Fig. 7.

Activation of Etv4 by PI3-kinase and Ras signaling in metastatic prostate cancer. (A and B) GSEA analyses showing enrichment of human ETV target genes in reference signatures comparing NPK and NP mouse prostate tumors (A) or 3-mo vs. 1-mo NPK mouse prostate tumors (B). The mouse genes were mapped to their human orthologs for comparison with a reference signature of human ETV target genes. (C) Real-time quantitative PCR analyses of NPK prostate tumors at 1, 2, or 3 mo following tamoxifen induction showing the relative mRNA expression levels for Etv1, Etv4, and Etv5. P value compares the relative levels of Etv4 at 1 mo vs. 3 mo; other comparisons were not significant. (D) Immunostaining of NPK prostate tumors or lungs at 1, 2, or 3 mo following tamoxifen induction.
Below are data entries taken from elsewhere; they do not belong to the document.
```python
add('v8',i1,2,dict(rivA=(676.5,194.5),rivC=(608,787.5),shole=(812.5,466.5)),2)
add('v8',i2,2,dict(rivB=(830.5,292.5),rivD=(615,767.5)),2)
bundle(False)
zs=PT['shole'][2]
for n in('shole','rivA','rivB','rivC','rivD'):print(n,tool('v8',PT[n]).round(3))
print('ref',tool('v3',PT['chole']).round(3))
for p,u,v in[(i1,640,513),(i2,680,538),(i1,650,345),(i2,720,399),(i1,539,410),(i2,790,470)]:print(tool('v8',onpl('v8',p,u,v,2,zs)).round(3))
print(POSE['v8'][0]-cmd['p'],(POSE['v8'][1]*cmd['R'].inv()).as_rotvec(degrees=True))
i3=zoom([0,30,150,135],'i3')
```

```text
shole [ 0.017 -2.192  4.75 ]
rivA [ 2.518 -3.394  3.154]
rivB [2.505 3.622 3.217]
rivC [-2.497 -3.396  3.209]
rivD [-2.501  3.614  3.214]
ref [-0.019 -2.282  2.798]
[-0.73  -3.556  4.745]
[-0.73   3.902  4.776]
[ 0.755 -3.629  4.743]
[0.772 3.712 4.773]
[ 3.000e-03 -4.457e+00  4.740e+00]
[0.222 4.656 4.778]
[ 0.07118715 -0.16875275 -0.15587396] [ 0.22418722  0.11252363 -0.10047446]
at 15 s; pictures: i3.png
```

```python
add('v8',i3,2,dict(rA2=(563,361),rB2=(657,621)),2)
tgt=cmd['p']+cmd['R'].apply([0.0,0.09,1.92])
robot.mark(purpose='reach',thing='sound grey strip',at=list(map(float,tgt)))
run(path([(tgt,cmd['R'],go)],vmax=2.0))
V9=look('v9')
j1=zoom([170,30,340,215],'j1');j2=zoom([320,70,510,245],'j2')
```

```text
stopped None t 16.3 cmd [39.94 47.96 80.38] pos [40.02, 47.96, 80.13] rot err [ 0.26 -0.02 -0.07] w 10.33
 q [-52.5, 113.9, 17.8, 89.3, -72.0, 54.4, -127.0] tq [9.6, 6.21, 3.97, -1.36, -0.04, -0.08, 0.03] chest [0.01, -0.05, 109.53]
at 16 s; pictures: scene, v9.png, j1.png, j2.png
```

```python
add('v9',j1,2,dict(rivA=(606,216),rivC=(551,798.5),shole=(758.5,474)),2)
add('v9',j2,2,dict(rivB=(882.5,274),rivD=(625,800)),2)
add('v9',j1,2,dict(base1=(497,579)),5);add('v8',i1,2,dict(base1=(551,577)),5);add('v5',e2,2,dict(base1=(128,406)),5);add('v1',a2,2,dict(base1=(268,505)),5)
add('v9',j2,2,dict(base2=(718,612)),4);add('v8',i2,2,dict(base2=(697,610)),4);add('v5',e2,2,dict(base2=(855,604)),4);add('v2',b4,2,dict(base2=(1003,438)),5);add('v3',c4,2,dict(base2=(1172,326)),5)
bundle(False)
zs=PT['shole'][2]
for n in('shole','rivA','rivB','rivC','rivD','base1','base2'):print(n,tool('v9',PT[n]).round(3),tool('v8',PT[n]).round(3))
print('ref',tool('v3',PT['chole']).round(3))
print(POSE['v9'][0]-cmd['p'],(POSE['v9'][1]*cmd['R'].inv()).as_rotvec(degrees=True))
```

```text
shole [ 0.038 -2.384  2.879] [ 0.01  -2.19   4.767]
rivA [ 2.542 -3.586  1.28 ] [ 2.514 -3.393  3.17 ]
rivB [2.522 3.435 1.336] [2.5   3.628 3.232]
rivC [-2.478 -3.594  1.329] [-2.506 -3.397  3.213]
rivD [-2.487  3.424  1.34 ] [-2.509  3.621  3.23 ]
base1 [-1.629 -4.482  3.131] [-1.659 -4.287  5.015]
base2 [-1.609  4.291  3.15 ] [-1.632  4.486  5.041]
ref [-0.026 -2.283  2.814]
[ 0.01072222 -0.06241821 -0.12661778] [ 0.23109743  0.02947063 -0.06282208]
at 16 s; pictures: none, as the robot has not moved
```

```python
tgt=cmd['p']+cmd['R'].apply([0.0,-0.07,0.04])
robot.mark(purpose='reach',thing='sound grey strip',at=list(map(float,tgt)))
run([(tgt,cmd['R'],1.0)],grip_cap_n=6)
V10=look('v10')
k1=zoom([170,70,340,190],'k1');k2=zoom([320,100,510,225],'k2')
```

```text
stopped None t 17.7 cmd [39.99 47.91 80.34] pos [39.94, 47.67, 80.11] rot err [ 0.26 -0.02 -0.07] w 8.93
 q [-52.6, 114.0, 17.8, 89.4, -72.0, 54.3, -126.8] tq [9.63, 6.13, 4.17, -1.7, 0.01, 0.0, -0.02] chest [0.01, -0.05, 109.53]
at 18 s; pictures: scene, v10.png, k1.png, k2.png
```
Note that the tumor marker pFoxO3a³² (Fig. 2) is robustly expressed in the prostate tumors at both time points, whereas Etv4 is only expressed in the 3-mo prostate as well as in the lung metastases from this time point as well as the micrometastases at 2 mo. (Scale bars, 100 μm.) (E) Correlation of human ETV4 expression and activation of target genes with activation of both PI3-kinase and Ras signaling in human prostate cancer from the Taylor et al. (6) dataset. Shown is a heat map in which the status of ETV4 expression/activity as well as PI3-kinase and Ras signaling activation was evaluated in each of the clinical sample (i.e., primary tumors of the indicated Gleason scores and metastases; Materials and Methods). Correlation coefficients, and the P values of the correlations, are shown for both Spearman rho and Kendall z calculations. The color key indicates relative expression and activity levels of the ETV4 as well as PI3K and Ras pathways. Additional supporting data are provided in SI Appendix, Figs. S5 and S6 and Datasets S4 and S5.